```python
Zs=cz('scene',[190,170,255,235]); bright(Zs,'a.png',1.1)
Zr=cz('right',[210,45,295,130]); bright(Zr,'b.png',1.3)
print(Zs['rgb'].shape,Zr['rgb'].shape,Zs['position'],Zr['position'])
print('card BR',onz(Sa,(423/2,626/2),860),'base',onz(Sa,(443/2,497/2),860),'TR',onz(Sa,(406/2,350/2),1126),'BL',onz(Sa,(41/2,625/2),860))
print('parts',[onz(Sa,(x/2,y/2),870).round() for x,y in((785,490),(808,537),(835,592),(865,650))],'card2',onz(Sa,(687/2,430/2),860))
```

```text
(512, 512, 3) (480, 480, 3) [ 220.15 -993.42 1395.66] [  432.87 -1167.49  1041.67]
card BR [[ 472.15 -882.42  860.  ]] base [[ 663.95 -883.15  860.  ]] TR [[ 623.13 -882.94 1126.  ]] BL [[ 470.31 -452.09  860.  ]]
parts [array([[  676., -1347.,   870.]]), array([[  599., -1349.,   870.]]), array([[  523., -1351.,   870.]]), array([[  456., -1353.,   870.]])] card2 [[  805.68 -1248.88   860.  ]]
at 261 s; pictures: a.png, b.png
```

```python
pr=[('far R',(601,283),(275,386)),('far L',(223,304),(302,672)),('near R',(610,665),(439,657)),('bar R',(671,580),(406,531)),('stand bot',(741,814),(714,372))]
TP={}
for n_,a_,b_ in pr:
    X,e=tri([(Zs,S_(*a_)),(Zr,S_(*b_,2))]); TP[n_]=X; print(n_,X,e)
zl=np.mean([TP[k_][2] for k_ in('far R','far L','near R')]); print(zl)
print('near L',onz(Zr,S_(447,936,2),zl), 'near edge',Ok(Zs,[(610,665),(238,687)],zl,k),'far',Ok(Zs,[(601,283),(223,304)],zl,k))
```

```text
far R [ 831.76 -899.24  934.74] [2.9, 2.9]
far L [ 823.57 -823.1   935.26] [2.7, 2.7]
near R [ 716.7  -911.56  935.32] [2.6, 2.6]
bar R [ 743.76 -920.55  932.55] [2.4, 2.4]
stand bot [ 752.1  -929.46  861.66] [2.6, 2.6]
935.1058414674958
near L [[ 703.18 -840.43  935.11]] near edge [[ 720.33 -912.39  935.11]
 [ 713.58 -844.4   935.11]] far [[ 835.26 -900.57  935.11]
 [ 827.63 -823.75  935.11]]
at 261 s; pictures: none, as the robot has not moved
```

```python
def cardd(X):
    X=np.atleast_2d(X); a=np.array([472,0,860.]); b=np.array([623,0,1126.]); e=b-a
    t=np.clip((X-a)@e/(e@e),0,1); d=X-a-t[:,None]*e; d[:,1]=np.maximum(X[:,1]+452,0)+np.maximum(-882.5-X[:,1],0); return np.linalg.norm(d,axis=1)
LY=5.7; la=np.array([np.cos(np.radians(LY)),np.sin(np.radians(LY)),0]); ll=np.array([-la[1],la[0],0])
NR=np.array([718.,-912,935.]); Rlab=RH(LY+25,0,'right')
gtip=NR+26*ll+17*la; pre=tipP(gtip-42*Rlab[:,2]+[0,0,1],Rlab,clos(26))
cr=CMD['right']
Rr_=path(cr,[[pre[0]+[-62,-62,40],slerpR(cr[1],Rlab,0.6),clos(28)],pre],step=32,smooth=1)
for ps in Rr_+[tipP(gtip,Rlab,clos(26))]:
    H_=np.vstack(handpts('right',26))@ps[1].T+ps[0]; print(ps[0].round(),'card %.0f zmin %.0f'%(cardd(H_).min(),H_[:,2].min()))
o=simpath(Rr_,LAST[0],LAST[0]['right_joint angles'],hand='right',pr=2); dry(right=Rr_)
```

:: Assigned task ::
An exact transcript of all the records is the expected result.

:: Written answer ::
```python
Zs=cz('scene',[190,170,255,235]); bright(Zs,'a.png',1.1)
Zr=cz('right',[210,45,295,130]); bright(Zr,'b.png',1.3)
print(Zs['rgb'].shape,Zr['rgb'].shape,Zs['position'],Zr['position'])
print('card BR',onz(Sa,(423/2,626/2),860),'base',onz(Sa,(443/2,497/2),860),'TR',onz(Sa,(406/2,350/2),1126),'BL',onz(Sa,(41/2,625/2),860))
print('parts',[onz(Sa,(x/2,y/2),870).round() for x,y in((785,490),(808,537),(835,592),(865,650))],'card2',onz(Sa,(687/2,430/2),860))
```

```text
(512, 512, 3) (480, 480, 3) [ 220.15 -993.42 1395.66] [  432.87 -1167.49  1041.67]
card BR [[ 472.15 -882.42  860.  ]] base [[ 663.95 -883.15  860.  ]] TR [[ 623.13 -882.94 1126.  ]] BL [[ 470.31 -452.09  860.  ]]
parts [array([[  676., -1347.,   870.]]), array([[  599., -1349.,   870.]]), array([[  523., -1351.,   870.]]), array([[  456., -1353.,   870.]])] card2 [[  805.68 -1248.88   860.  ]]
at 261 s; pictures: a.png, b.png
```

```python
pr=[('far R',(601,283),(275,386)),('far L',(223,304),(302,672)),('near R',(610,665),(439,657)),('bar R',(671,580),(406,531)),('stand bot',(741,814),(714,372))]
TP={}
for n_,a_,b_ in pr:
    X,e=tri([(Zs,S_(*a_)),(Zr,S_(*b_,2))]); TP[n_]=X; print(n_,X,e)
zl=np.mean([TP[k_][2] for k_ in('far R','far L','near R')]); print(zl)
print('near L',onz(Zr,S_(447,936,2),zl), 'near edge',Ok(Zs,[(610,665),(238,687)],zl,k),'far',Ok(Zs,[(601,283),(223,304)],zl,k))
```

```text
far R [ 831.76 -899.24  934.74] [2.9, 2.9]
far L [ 823.57 -823.1   935.26] [2.7, 2.7]
near R [ 716.7  -911.56  935.32] [2.6, 2.6]
bar R [ 743.76 -920.55  932.55] [2.4, 2.4]
stand bot [ 752.1  -929.46  861.66] [2.6, 2.6]
935.1058414674958
near L [[ 703.18 -840.43  935.11]] near edge [[ 720.33 -912.39  935.11]
 [ 713.58 -844.4   935.11]] far [[ 835.26 -900.57  935.11]
 [ 827.63 -823.75  935.11]]
at 261 s; pictures: none, as the robot has not moved
```

```python
def cardd(X):
    X=np.atleast_2d(X); a=np.array([472,0,860.]); b=np.array([623,0,1126.]); e=b-a
    t=np.clip((X-a)@e/(e@e),0,1); d=X-a-t[:,None]*e; d[:,1]=np.maximum(X[:,1]+452,0)+np.maximum(-882.5-X[:,1],0); return np.linalg.norm(d,axis=1)
LY=5.7; la=np.array([np.cos(np.radians(LY)),np.sin(np.radians(LY)),0]); ll=np.array([-la[1],la[0],0])
NR=np.array([718.,-912,935.]); Rlab=RH(LY+25,0,'right')
gtip=NR+26*ll+17*la; pre=tipP(gtip-42*Rlab[:,2]+[0,0,1],Rlab,clos(26))
cr=CMD['right']
Rr_=path(cr,[[pre[0]+[-62,-62,40],slerpR(cr[1],Rlab,0.6),clos(28)],pre],step=32,smooth=1)
for ps in Rr_+[tipP(gtip,Rlab,clos(26))]:
    H_=np.vstack(handpts('right',26))@ps[1].T+ps[0]; print(ps[0].round(),'card %.0f zmin %.0f'%(cardd(H_).min(),H_[:,2].min()))
o=simpath(Rr_,LAST[0],LAST[0]['right_joint angles'],hand='right',pr=2); dry(right=Rr_)
```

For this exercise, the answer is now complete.